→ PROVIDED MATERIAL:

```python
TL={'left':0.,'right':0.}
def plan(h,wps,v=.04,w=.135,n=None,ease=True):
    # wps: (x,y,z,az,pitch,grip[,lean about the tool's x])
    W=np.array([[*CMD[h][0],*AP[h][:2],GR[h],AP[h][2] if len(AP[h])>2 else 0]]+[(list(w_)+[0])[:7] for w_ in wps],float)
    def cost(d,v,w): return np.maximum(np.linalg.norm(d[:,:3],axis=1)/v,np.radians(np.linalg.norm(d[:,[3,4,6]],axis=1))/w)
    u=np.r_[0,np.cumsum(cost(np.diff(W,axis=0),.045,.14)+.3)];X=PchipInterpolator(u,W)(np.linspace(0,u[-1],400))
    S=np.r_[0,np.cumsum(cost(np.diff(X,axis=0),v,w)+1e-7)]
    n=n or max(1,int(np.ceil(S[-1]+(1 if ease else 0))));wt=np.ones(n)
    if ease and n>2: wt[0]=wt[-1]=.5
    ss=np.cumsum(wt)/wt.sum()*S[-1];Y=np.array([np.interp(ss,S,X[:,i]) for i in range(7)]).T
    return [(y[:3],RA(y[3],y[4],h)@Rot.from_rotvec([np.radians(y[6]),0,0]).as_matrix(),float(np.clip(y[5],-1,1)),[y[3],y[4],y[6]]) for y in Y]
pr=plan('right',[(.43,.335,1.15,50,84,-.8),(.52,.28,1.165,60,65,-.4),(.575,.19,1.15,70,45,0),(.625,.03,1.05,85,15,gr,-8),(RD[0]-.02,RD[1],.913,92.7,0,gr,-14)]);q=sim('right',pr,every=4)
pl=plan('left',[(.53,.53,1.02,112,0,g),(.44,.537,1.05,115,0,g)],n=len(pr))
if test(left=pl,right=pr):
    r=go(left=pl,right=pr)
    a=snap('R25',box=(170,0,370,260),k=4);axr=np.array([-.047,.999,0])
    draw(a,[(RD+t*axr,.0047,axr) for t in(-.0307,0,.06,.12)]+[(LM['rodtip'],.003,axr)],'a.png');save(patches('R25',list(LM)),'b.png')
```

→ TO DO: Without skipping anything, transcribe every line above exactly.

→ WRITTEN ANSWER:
```python
TL={'left':0.,'right':0.}
def plan(h,wps,v=.04,w=.135,n=None,ease=True):
    # wps: (x,y,z,az,pitch,grip[,lean about the tool's x])
    W=np.array([[*CMD[h][0],*AP[h][:2],GR[h],AP[h][2] if len(AP[h])>2 else 0]]+[(list(w_)+[0])[:7] for w_ in wps],float)
    def cost(d,v,w): return np.maximum(np.linalg.norm(d[:,:3],axis=1)/v,np.radians(np.linalg.norm(d[:,[3,4,6]],axis=1))/w)
    u=np.r_[0,np.cumsum(cost(np.diff(W,axis=0),.045,.14)+.3)];X=PchipInterpolator(u,W)(np.linspace(0,u[-1],400))
    S=np.r_[0,np.cumsum(cost(np.diff(X,axis=0),v,w)+1e-7)]
    n=n or max(1,int(np.ceil(S[-1]+(1 if ease else 0))));wt=np.ones(n)
    if ease and n>2: wt[0]=wt[-1]=.5
    ss=np.cumsum(wt)/wt.sum()*S[-1];Y=np.array([np.interp(ss,S,X[:,i]) for i in range(7)]).T
    return [(y[:3],RA(y[3],y[4],h)@Rot.from_rotvec([np.radians(y[6]),0,0]).as_matrix(),float(np.clip(y[5],-1,1)),[y[3],y[4],y[6]]) for y in Y]
pr=plan('right',[(.43,.335,1.15,50,84,-.8),(.52,.28,1.165,60,65,-.4),(.575,.19,1.15,70,45,0),(.625,.03,1.05,85,15,gr,-8),(RD[0]-.02,RD[1],.913,92.7,0,gr,-14)]);q=sim('right',pr,every=4)
pl=plan('left',[(.53,.53,1.02,112,0,g),(.44,.537,1.05,115,0,g)],n=len(pr))
if test(left=pl,right=pr):
    r=go(left=pl,right=pr)
    a=snap('R25',box=(170,0,370,260),k=4);axr=np.array([-.047,.999,0])
    draw(a,[(RD+t*axr,.0047,axr) for t in(-.0307,0,.06,.12)]+[(LM['rodtip'],.003,axr)],'a.png');save(patches('R25',list(LM)),'b.png')
```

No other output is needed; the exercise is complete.